” Mom and I need to work faster to turn up our frowns. Even reluctantly!”
10 May 2021 9:30 p.m.
‘Haar haar kar jeetne wale ko he toh baazigar kehte hain’.
Today my dad called me, and these were the first words he said. He went silent (as usual) expecting some tears. But he was shocked because I started speaking. In a normal tone.
The call lasted for some half an hour. It was the longest call we made since he got admitted to the hospital. Anyways he asked me how my studies were going. I told him how much inconvenience it is for me to wake up at 7 for my classes. And he pointed out that it was too late.
Our conversation went like that – me cracking silly jokes and him resuming his daddyish– sarcasm!
As soon as I hung the call, I went in front of a mirror. After 12 whole days I saw my reflection with a lopsided smile. My dad must have smiled too, I betcha! I did not cry this time while talking about his illness. Shocking, to hear I bet ! Well after all those emotional hopeless abrupt notes of course!
Only I knew the reason behind this smile. My nightmare.

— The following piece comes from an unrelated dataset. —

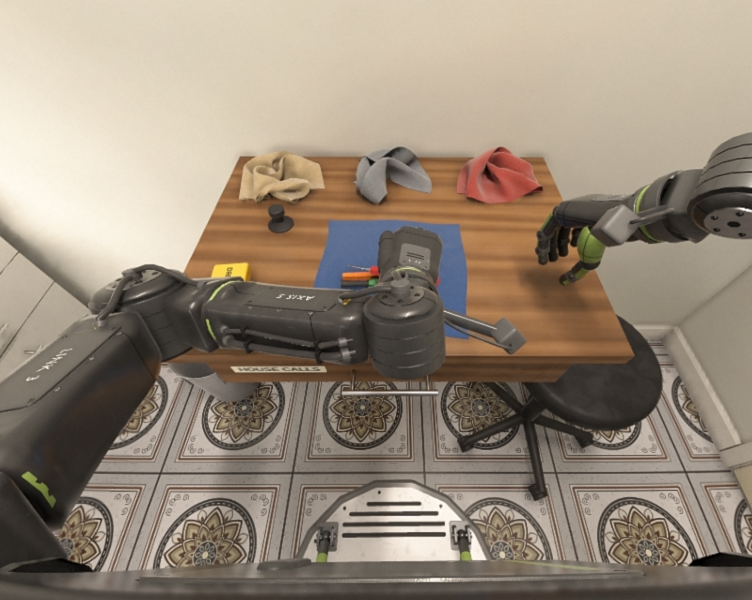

Last night I saw us attending a funeral. Me and my mum. My dad’s funeral. The previous day we had called him. It was a relatively short one, I could see. Me and mom just cried for a few minutes. He said he would be fine. And the call ended. And apparently the next day so did his life.
I woke up with my body shivering today, as I came back to reality……
It was the similarity between the call we made in the dream and the previous ones that followed up to our call today.
Each day every day, we would ring him up and just stay dispirited. Out of sheer fear? Who would not? It was a relief he got admitted but still uncertainty remained.
You know, the thing about us people is that we have many fears. Our fears cannot be locked inside some bottle. The biggest fear of the many? The fear of loss..
It is human to feel scared when my family suffers isn’t it? Because I realised how much the fear of losing dad can make me panic stricken.
Our family is quite normal, you know. We do not have special outings every now and then. But even the very bland looking moments, now feel close to my heart.
I am not ready to lose him. Not yet. Cause well he is my dad.
I now understand that he would want us to be optimistic.
Both of us, perhaps should not greet him like a patient at the peril but rather a soldier marching into a battlefield. We have to allow him to go happily in the battle for 17 days and greet him with salutes. Mom and I need to work faster to turn up our frowns. Even reluctantly!
This will be a hard way for us. But sometimes it is the hard way,isn’t it?
Certainly,myriad medicines may provide him the physical resurgence but during such times,I think me, and my mom only have the capability to provide the enthusiasm and emotional will to live; and that can be a major weapon in my dad’s armoury don’t you think?
Dear diary,all the shivers I felt after seeing that nightmare helped me perceive that this time, we must try to replace our tears with smiles because if viruses are contagious then so are smiles.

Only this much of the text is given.